I looked down at the meadows, heard her voice there, the crows’. Every morning when I heard them, I looked for her. That still tricked me.
My mother scrubbed my armpits, then my neck. Held my face in her hands that smelled like wax on the brown soap. I didn’t say that I was cold. Sometimes I talked to her, and sometimes I didn’t.
I looked back upstream, saw the water run the dips around the big boulder, like the hump of a submerged animal. My mother turned my face back toward her. Kissed my forehead, wiped it with the back of her hand. She pursed her lips.
I said, “I love you too.”
• • •
The Tioga Road took two months, clearing slash all the way to the Meadows, like beaver dams piled above ground.
The other workers were college boys, here for summer employment. Joking with girls at Valley parties on the weekends. I’d seen those Housekeeping parties and wondered about the beach girls, their tight tank tops on cold evenings, red cups of beer, screaming for no reason. I wanted to be in the middle of one of those parties, hear the music from inside the house, smell the perfume and sweat and beer.
Our work crew was underneath Pywiack Dome in early August, off Lake Tenaya, the mosquitoes awake, waiting in the shade, sucking at the wets of our eyes. The sun turned around a grove of trees baking flakes of skin off the tops of our shoulders. I smelled the lake behind me, waiting to swim.
She came on a Thursday, two days before the weekend. The only girl ever. Too pretty for our crew.
I couldn’t talk to her, but everyone else did, like the Village store lines. Every boy on the crew already there, shirtless, working close, talking and joking at her, throwing pinecones back and forth over her head.

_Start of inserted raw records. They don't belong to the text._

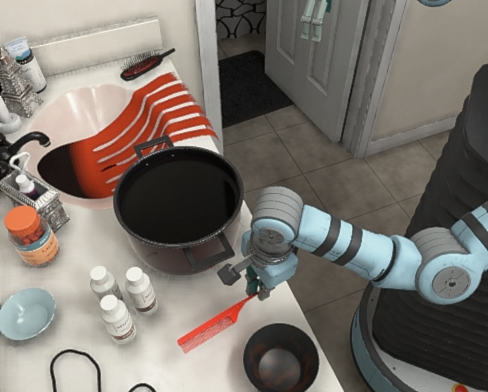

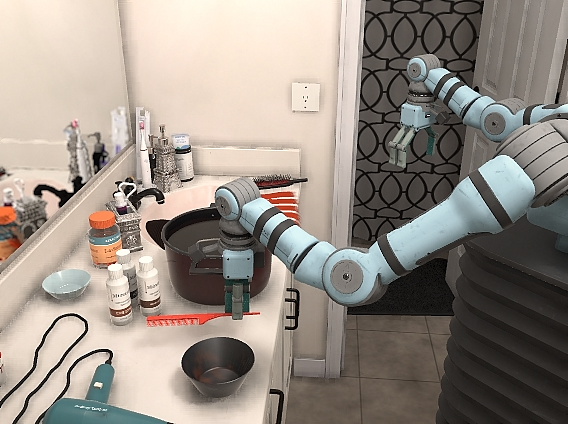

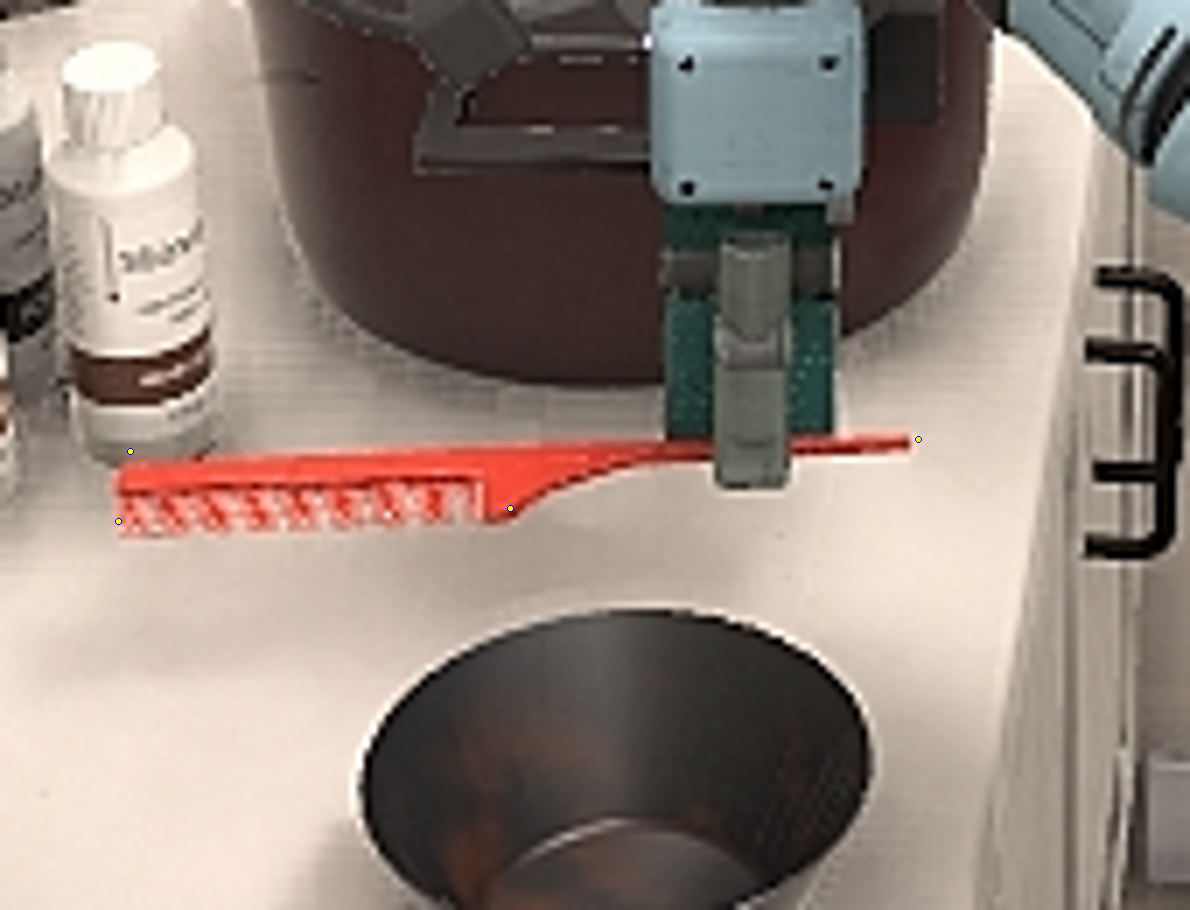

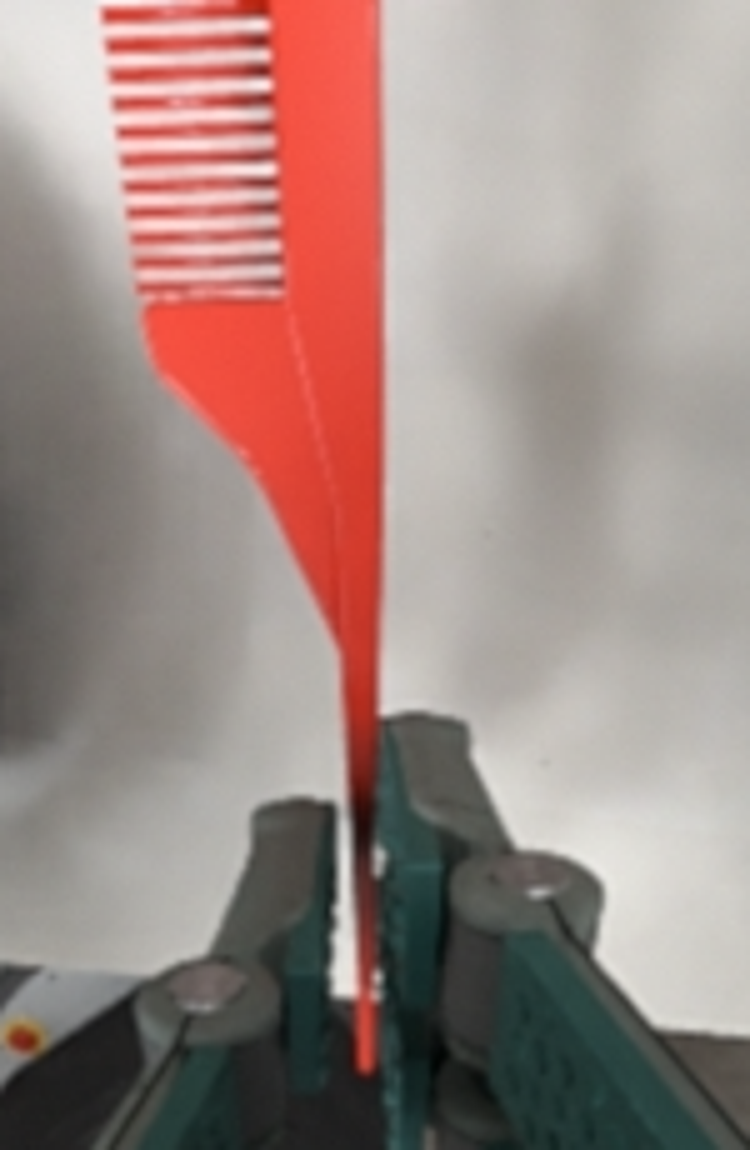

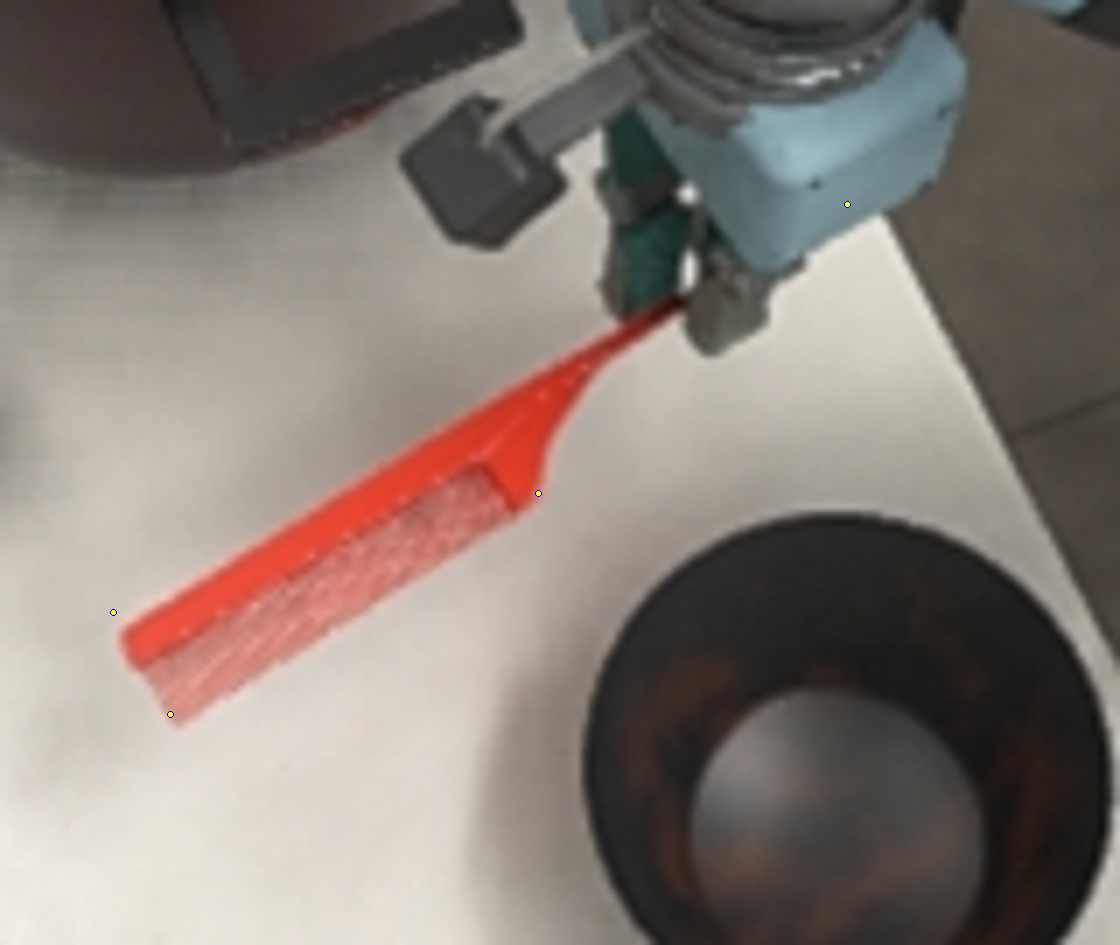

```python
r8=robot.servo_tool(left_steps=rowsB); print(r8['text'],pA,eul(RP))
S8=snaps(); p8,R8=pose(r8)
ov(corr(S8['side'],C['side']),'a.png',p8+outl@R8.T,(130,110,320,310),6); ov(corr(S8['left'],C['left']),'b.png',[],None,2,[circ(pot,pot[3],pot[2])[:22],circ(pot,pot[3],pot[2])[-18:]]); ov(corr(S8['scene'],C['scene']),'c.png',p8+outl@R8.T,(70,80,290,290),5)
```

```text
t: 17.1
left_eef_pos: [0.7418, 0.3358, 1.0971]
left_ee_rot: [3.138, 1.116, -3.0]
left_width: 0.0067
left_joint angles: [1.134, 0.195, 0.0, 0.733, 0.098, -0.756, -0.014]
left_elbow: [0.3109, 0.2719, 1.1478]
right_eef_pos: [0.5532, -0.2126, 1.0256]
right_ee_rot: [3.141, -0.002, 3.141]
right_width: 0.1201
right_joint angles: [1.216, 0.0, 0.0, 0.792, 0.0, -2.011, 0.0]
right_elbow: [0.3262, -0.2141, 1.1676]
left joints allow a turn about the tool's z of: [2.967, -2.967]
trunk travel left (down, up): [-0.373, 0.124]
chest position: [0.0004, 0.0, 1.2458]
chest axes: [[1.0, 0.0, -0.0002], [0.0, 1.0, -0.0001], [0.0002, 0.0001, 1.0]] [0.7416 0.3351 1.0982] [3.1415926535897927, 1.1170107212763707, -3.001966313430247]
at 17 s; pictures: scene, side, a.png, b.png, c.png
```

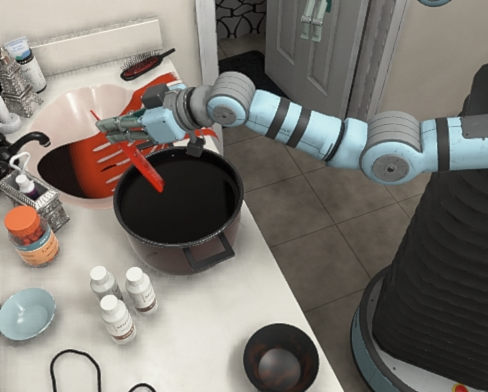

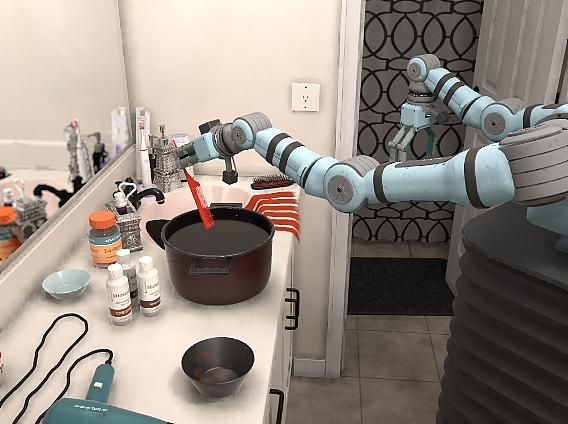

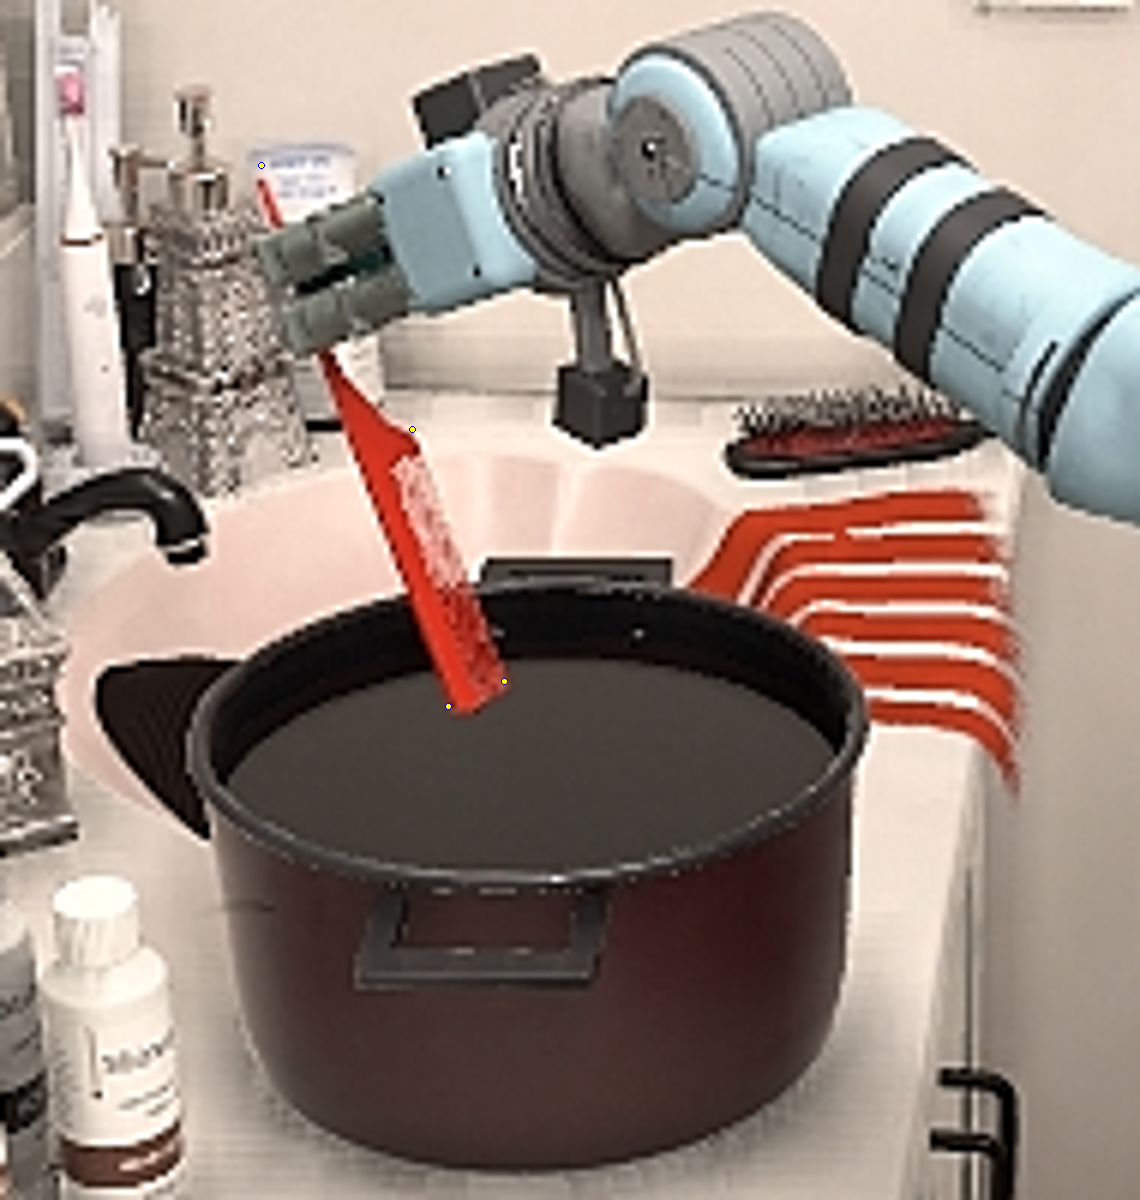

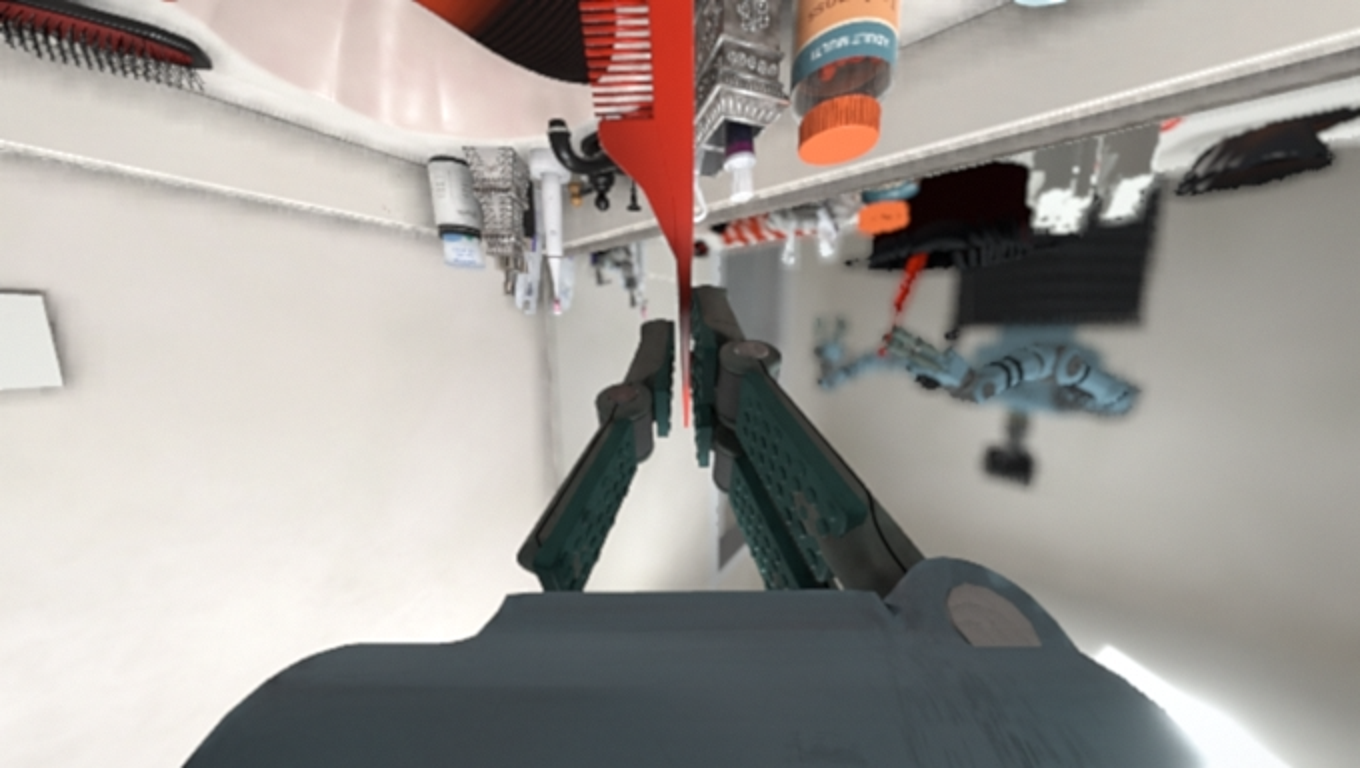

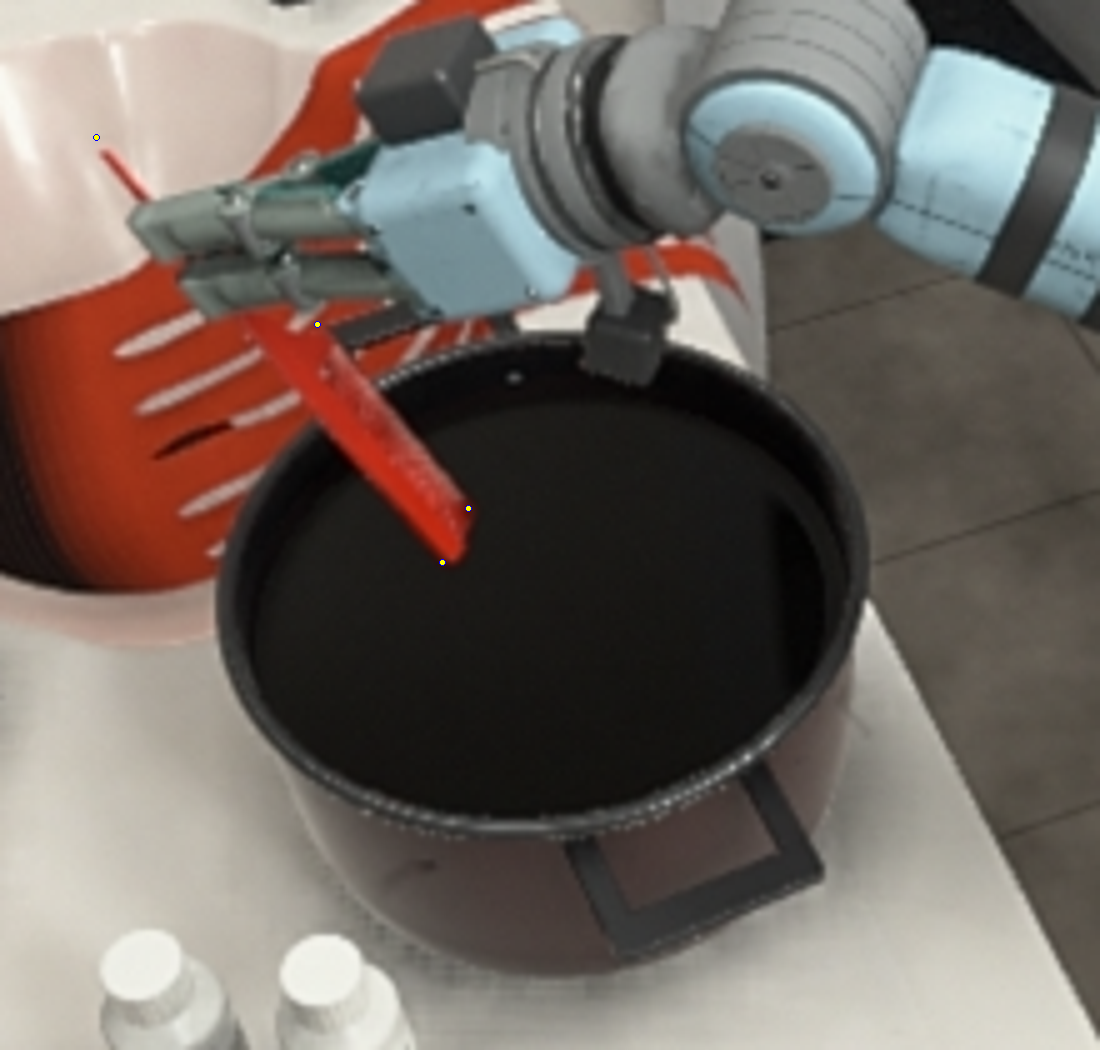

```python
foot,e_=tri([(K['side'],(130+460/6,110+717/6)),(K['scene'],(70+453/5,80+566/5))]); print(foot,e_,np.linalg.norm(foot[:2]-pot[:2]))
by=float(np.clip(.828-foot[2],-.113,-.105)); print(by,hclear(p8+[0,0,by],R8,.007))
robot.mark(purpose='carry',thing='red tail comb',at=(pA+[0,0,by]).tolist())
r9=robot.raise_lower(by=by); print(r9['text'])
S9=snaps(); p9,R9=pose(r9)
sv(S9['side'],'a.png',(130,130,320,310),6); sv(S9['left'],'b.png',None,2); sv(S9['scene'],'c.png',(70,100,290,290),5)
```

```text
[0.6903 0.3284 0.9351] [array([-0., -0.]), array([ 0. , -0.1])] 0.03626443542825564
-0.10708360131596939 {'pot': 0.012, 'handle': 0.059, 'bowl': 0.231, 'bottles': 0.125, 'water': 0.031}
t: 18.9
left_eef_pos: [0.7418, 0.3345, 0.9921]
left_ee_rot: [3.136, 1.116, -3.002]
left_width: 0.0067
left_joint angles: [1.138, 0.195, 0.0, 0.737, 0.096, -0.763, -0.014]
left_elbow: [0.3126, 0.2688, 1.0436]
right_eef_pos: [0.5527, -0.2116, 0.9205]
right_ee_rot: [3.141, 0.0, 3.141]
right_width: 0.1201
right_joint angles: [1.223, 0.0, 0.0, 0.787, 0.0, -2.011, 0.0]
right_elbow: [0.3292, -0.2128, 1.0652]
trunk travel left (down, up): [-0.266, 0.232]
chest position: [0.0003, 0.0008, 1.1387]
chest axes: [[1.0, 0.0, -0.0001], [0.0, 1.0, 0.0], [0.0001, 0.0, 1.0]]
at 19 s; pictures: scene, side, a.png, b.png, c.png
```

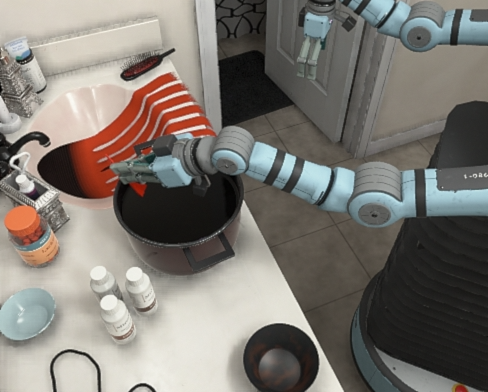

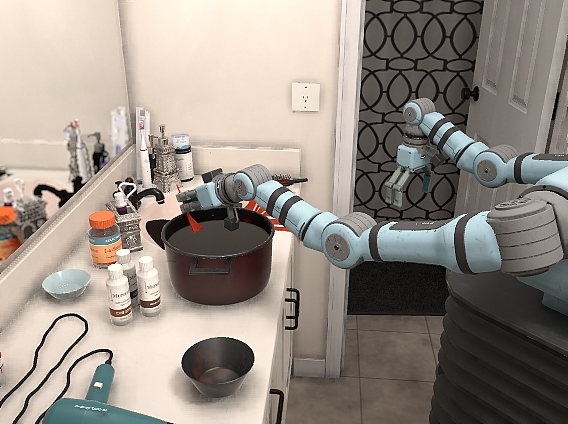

After an hour, the crew chief yelled at them. He said, “All the brush doesn’t lie in one spot, boys.” He smiled and said, “Lucy.” He motioned with his finger.
He talked to her about her paper forms. He leaned in close to point things out on the clipboard. She didn’t seem to notice.
When she went back to work, I watched the way sweat dropped down from her forehead off the end of her nose, how she itched her face with the front of her shoulder, turning her neck. How her braids kept catching in her mouth as she leaned over the slash piles, her black hair like the finished burn.
I watched the neckline of her T-shirt where she’d cut the collar out, dropping it open. That was Thursday.
On Friday, I worked and tried not to look at her. She was too much to watch and everyone was staying near her.
I collected brush in the trees. Thought of finishing the day and getting to swim before dinner. I was the only one camping at the lake on the weekends, in one of the crew’s wall tents, everyone else going back to the Valley to see friends, to drink, to buy food that they couldn’t get in the Meadows store.
As soon as the group left each Friday, I climbed an easy route on Pywiack, feeling the granite on my palms and fingertips, the knobs on the lower dome, then the cracks, climbing past the chopped bolts into the systems up high.
On clear evenings, I liked to lie on top of the dome and watch the stars drop down. It was like submerging in the reed shallows above Mirror Lake, turning with the slow current until Half Dome disappeared, everything multiplying, pine needles, snags, blades of grass. The barely visible molecule circles in the air.
• • •
I was scraping moss off a boulder with my boot, early Friday afternoon. Lucy was out to my right. I’d worked back toward her.
She stood up. “Is anyone staying up here this weekend?”
I stopped scraping.
Other workers shook their heads.
“Nobody?” she said.
The crew chief picked up his water bottle and pointed at me. “The Valley kid is. Tenaya.” He took a drink. “The one with long hair. He stays up here every weekend.”
Lucy looked at me. “You’re staying?”
“Yes.”
She smiled, one dogtooth turned backward, like a river pearl.